昨年、岩政大樹(現ファジアーノ岡山)をはじめ、茂庭照幸(現セレッソ大阪)、カレン・ロバート(現ソウル イーランドFC/韓国)など、元日本代表やJリーグトップクラスの選手がこぞって移籍したことで、一躍脚光を浴びたタイリーグ(※)。昨季(2014年シーズン)は、60人を超える日本人プレーヤーが、1部〜3部の各クラブに所属し、活躍していた。

※タイリーグは1996年に発足し、年々整備されてきた。2015年シーズンは、1部(プレミアリーグ)=18チーム、2部(ディビジョン1)=20チームで構成され、ともに2回戦総当たりで覇権を争う。3部(ディビジョン2)は6つの地域に分かれていて、クラブ数は各地域によって異なる。
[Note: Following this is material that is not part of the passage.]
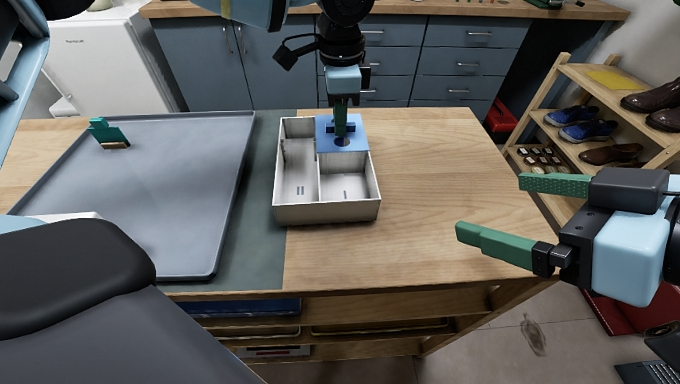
2015年シーズンは、最も多い地域で18チーム、最も少ない地域では10チームでリーグ戦が行なわれている。シーズンはおおよそ2月に開幕し、その年の秋に終わる。

 外国人枠が「7」から「5」に減った今季(2015年シーズン)は、さすがにタイから去る選手が増えたものの、いまだ50人ほどの日本人選手がプレー。加えて、開幕時点では7人の日本人監督が各クラブの指揮官を務めており、おそらく日本人選手、スタッフが最も多く在籍している海外リーグと言っていい。
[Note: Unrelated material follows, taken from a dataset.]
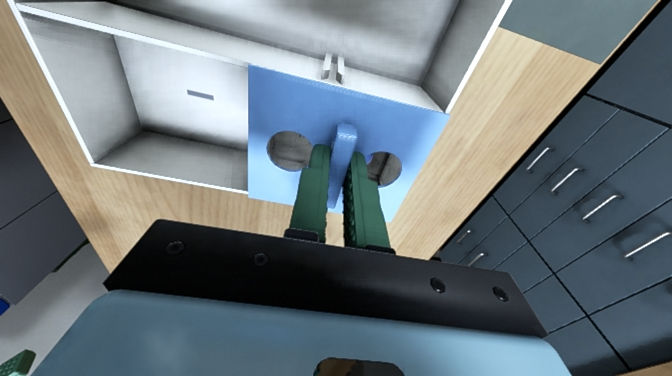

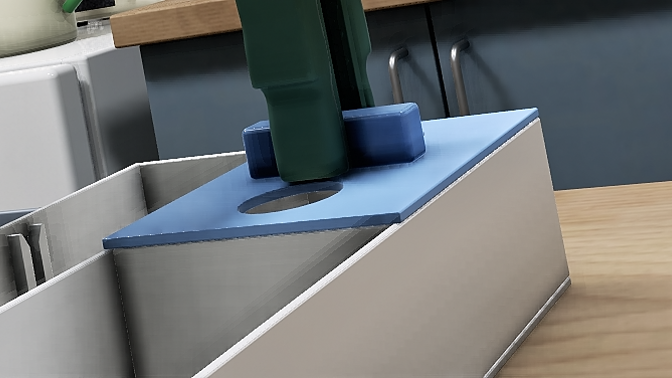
 これほど多くの日本人選手がタイに渡った理由は、何より給与や待遇面のよさが挙げられる。J1クラブをしのぐほどの年俸を提示するクラブも存在し、プロ選手である以上、それが大きな魅力になったことは間違いないだろう。

 それにしても、タイリーグの各クラブはなぜ、好待遇で日本人プレーヤーを迎え入れることができるようになったのか。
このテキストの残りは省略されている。